Personal information
- Full name: Graeme Thomas John
- Date of birth: 15 March 1943
- Date of death: 27 June 2023 (aged 80)
- Original team(s): East Perth
- Height: 188 cm (6 ft 2 in)
- Weight: 85 kg (187 lb)

Playing career^{1}
- Years: Club / Games (Goals)
- 1959–63: East Perth / 67 (47)
- 1964–69: South Melbourne / 77 (97)

Coaching career
- Years: Club / Games (W–L–D)
- 1973–75: South Melbourne / 66 (15–50–1)
- ^{1} Playing statistics correct to the end of 1975.

= Graeme John =

Australian rules footballer (1943–2023)

Graeme Thomas John (15 March 1943 – 27 June 2023) was an Australian businessman and rules footballer who was the managing director of Australia Post from 1993 to 2009. From 1990 he was Australia Post's Chief Manager of National Operations.
John was awarded the Officer of the Order of Australia (AO) in 2003, for service to business and to the community. He was also a recipient of the Centennial Medal and the Australian Sports Medal. He was a fellow of the Chartered Institute of Logistics and Transport and a member of the Australian Institute of Company Directors. He served as a board member of Aurizon, Racing Victoria and Seven West Media.

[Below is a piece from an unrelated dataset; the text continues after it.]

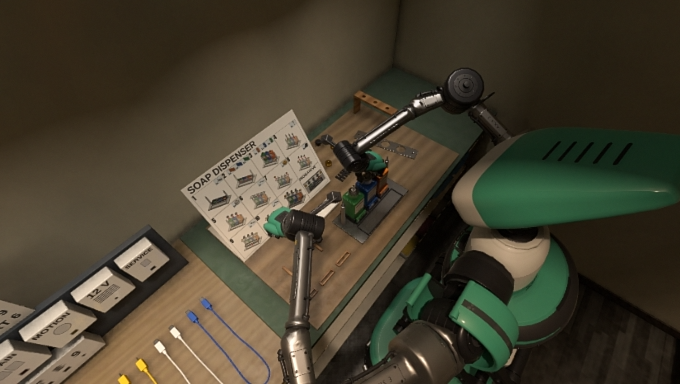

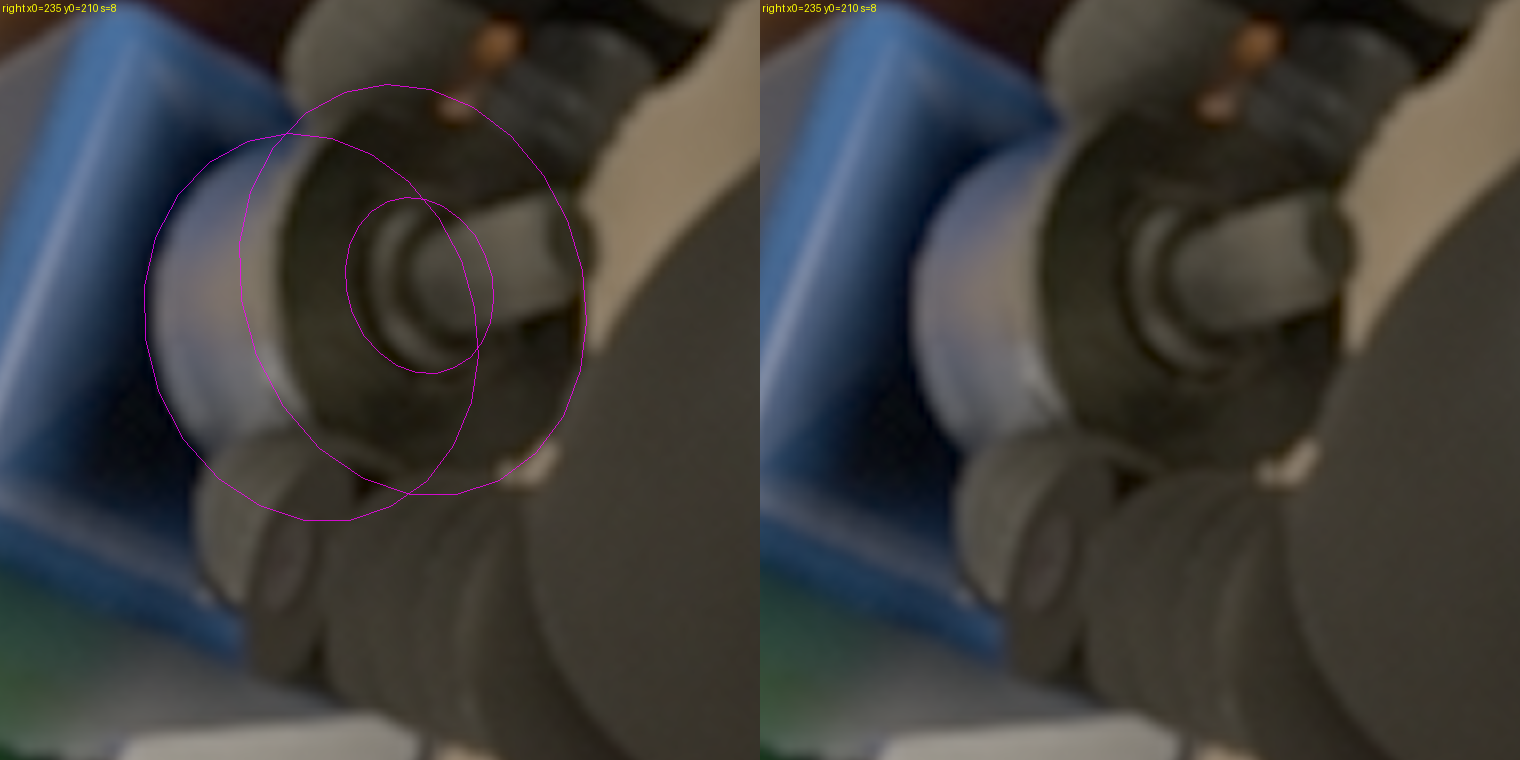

John was a chairman of the board of the Kahala Posts Group, board member of the International Post Corporation (Netherlands), and vice-chairman of Sai Cheng Logistics International (China), a joint venture with China Post.

John played for, and later coached, the South Melbourne Football Club in the Victorian Football League. He played at centre-half-forward for both the Western Australian and Victorian state teams and gained selection in the All-Australian team in 1966. He was nominated for the Swans "Team of The Century". Off the field John also served as president of the South Melbourne Football Club and served as an Australian Football League commissioner until 2011.

Graeme John had three children; Rebecca, Andrea, and Gareth, a ruckman who played for the Sydney Swans. He died on 27 June 2023, at the age of 80.